老人却继续说道:“别进山了,这风雪天不好走,容易迷失方向。”年轻人闻言似乎是愣了一下。说完这话老人继续安慰他:“这大概就是……”最后两字淹没在突然炸起的风声中,马儿也撒开蹄子向前走去,老人又倒头醉卧在草垛上,扯着嗓子唱起了一首小调儿,在风中忽亮忽沉飘向远方。
医院三楼的病房里,玄极谢过护士后就关上了门。床上躺着个小小的身影,蜷缩在被子里呼吸浅浅起伏。玄极拉过凳子坐在床边有些忧心的看着病床上脸色苍白的小丫头。
小丫头睡着时都皱着眉,紧闭双眼满脸不安。玄极原本深邃犀利的五官顿时柔和了几分。他抬起手探向小孩的眉心企图揉平紧皱的眉头,却在即将触到时骤然停住了指尖。
然后该怎么办。玄极有点苦恼。这会吵醒她的。
这边刚苦恼着,那边的嘈杂声就骤然四起。玄极迅速到窗户边查看情况,发现楼下的院子里有人开了几辆车停在院子里,似乎是准备搜查医院找人。

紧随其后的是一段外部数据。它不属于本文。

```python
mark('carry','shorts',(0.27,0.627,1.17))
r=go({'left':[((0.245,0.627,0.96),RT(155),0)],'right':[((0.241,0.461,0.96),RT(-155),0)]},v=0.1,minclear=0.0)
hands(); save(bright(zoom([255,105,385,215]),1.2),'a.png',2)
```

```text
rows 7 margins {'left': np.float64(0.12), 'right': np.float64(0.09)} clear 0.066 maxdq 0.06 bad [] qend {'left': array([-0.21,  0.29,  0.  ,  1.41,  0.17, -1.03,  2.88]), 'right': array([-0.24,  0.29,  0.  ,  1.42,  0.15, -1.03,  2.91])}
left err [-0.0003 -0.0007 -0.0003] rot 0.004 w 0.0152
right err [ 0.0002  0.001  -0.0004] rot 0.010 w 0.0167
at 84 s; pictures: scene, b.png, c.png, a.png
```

玄极看见一个人身上的标志有些疑惑西大区人员此次行动的目的,恰在此时电话响了。玄极接通后尚未开口对面一个清冷的声音就有些焦急的抢过了话头:“你跑去西大区了?”
玄极脸色顿时变了:“你调动了西区的人?”说完不等对面再多一句便心有答案挂了电话,转身抱起小孩往后边的楼道冲去,随后从窗口顺着水管道落到地面,从无人把守的后院逃了出去。
玄极决定带她去花家酒家。
花家酒家的老板是个任性的女老板,这天气她看不顺眼,遂锁了旅馆大门恕不开张,一个人在后院的双层小楼里悠哉至极。放着两层楼不住偏要住地下负一层,满地厚实的地毯,还有一个贴墙的大壁炉,火烧起来整个屋子暖和多了。

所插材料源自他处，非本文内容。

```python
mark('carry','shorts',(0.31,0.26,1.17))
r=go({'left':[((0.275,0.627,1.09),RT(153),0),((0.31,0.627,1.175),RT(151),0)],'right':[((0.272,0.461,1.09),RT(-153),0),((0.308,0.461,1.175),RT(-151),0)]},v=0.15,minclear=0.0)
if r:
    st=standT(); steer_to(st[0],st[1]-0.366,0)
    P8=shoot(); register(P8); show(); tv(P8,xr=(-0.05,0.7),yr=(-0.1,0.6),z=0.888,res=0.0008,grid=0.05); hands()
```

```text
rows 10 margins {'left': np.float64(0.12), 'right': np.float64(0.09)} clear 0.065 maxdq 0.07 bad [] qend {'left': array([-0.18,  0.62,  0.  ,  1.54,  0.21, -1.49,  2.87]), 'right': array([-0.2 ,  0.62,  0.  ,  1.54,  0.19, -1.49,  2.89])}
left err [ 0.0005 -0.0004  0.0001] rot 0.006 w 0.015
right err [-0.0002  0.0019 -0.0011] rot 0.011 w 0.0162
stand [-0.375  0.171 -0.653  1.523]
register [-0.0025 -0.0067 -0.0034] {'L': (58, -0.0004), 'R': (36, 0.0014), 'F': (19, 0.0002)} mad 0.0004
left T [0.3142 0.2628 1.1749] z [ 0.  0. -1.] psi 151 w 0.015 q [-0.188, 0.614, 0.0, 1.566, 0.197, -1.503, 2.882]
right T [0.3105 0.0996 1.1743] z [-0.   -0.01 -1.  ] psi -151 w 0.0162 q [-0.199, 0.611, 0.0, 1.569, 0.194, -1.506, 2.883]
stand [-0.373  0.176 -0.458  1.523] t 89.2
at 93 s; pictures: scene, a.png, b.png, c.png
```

花灯刚敷上面膜打算看个电影好好欣赏一下小鲜肉,门就响了。
“瞎了眼的,没看见牌子啊!”花灯翻了个白眼,不想搭理。但她过了几秒才反应过来这敲的是后门不是前大门啊。
花灯不得不扯下面膜,黑着脸冲向后院,开门冷冷的说:“姓玄的,你已经欠我一盒面膜了。”
玄极沉默一秒,将怀里的孩子怼进花灯手里。
花灯一脸疑惑:“这什么……喔?!”她把挑起的布料放下去,抬头看向四周确认着什么。
“放心吧,没人跟过来。”
“这孩子哪来的?”花灯把玄极拉进院子锁好门就往屋子里推。玄极边往屋里走边试图接过她手里的小孩,几次未果后就放弃了。
灯花抱紧小丫头:“这谁家孩子,你生的?”“不是。”
花灯顿时大惊失色:“你偷的?那不能啊违法乱纪不可行啊你不能知法犯法。”
“也没有。”玄极有些哭笑不得了,“你看她像谁?”
花灯又偷瞄一眼。小丫头眉宇间某些有点像故人的神姿令花灯愣了一下,心底的答案呼之欲出。
花灯求证似的看向玄极。
“他托给我了。”玄极揉揉熟睡的孩子的头轻声说道。
冬至,十一月中。终藏之气至此而极也。
直到很多年后偶尔想起,玄极依旧清晰的记得那年的冬至是他过往的漫长岁月中最在意的时节。